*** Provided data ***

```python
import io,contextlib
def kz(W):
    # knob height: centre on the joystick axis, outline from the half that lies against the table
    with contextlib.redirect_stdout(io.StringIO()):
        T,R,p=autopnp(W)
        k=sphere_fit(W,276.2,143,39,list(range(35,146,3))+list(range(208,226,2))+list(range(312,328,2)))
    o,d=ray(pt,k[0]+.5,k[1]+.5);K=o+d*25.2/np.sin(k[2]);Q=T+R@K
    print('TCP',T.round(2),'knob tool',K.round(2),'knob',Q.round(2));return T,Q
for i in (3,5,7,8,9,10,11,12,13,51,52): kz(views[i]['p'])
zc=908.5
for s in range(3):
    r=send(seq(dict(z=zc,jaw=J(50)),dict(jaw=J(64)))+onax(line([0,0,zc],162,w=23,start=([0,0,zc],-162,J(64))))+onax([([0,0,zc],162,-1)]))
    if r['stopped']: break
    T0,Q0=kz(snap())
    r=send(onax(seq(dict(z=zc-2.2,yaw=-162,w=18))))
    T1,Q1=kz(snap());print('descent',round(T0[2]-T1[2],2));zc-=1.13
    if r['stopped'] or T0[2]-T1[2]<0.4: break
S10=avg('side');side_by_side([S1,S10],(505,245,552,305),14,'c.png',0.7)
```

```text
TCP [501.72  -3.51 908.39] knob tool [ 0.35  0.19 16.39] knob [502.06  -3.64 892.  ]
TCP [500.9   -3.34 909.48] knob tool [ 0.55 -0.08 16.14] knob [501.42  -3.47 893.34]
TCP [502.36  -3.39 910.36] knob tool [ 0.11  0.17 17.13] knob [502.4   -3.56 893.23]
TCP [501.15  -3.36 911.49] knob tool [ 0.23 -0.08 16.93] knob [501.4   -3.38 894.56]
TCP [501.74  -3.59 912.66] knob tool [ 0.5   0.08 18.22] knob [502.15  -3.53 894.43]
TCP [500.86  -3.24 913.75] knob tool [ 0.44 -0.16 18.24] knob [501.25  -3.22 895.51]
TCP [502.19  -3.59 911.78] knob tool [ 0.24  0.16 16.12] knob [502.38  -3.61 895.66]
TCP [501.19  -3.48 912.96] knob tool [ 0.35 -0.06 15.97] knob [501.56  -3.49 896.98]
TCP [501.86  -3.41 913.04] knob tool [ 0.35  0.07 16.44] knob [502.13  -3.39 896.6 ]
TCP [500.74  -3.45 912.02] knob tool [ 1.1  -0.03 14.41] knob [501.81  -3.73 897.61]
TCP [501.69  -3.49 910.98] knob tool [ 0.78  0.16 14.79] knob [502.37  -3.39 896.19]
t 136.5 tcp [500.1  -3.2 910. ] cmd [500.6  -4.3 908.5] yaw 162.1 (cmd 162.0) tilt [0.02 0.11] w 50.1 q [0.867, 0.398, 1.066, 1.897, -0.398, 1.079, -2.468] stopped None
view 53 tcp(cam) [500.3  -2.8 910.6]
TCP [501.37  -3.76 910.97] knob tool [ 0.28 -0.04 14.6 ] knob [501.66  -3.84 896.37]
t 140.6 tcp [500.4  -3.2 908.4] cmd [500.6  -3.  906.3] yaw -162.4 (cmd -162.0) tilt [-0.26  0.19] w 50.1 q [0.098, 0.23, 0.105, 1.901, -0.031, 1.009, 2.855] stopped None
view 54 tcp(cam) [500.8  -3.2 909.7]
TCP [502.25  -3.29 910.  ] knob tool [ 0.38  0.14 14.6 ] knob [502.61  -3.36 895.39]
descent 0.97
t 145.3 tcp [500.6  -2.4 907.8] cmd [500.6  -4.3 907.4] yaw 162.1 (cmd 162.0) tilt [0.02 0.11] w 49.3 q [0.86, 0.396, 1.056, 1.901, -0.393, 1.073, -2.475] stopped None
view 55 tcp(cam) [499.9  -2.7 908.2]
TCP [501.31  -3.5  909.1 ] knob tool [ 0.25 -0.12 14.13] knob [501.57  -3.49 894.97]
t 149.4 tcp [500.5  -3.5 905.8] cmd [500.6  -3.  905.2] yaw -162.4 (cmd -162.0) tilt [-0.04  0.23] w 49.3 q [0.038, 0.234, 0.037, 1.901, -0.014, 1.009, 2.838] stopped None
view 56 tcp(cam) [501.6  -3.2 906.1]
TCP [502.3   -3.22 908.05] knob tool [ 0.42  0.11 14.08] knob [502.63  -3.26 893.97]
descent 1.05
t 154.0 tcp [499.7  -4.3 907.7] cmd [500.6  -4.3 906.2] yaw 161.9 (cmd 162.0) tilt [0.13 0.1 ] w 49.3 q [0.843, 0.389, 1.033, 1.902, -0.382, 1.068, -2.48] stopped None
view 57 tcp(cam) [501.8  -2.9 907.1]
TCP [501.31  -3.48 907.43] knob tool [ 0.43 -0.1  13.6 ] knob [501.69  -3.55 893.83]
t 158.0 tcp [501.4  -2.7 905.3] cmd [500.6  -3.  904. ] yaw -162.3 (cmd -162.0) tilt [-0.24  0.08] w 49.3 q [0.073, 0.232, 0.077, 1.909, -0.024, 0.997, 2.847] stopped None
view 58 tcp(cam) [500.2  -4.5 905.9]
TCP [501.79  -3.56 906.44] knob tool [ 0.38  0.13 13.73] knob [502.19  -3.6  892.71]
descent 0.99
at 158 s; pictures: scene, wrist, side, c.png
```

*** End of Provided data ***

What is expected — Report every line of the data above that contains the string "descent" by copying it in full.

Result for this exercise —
    T1,Q1=kz(snap());print('descent',round(T0[2]-T1[2],2));zc-=1.13
descent 0.97
descent 1.05
descent 0.99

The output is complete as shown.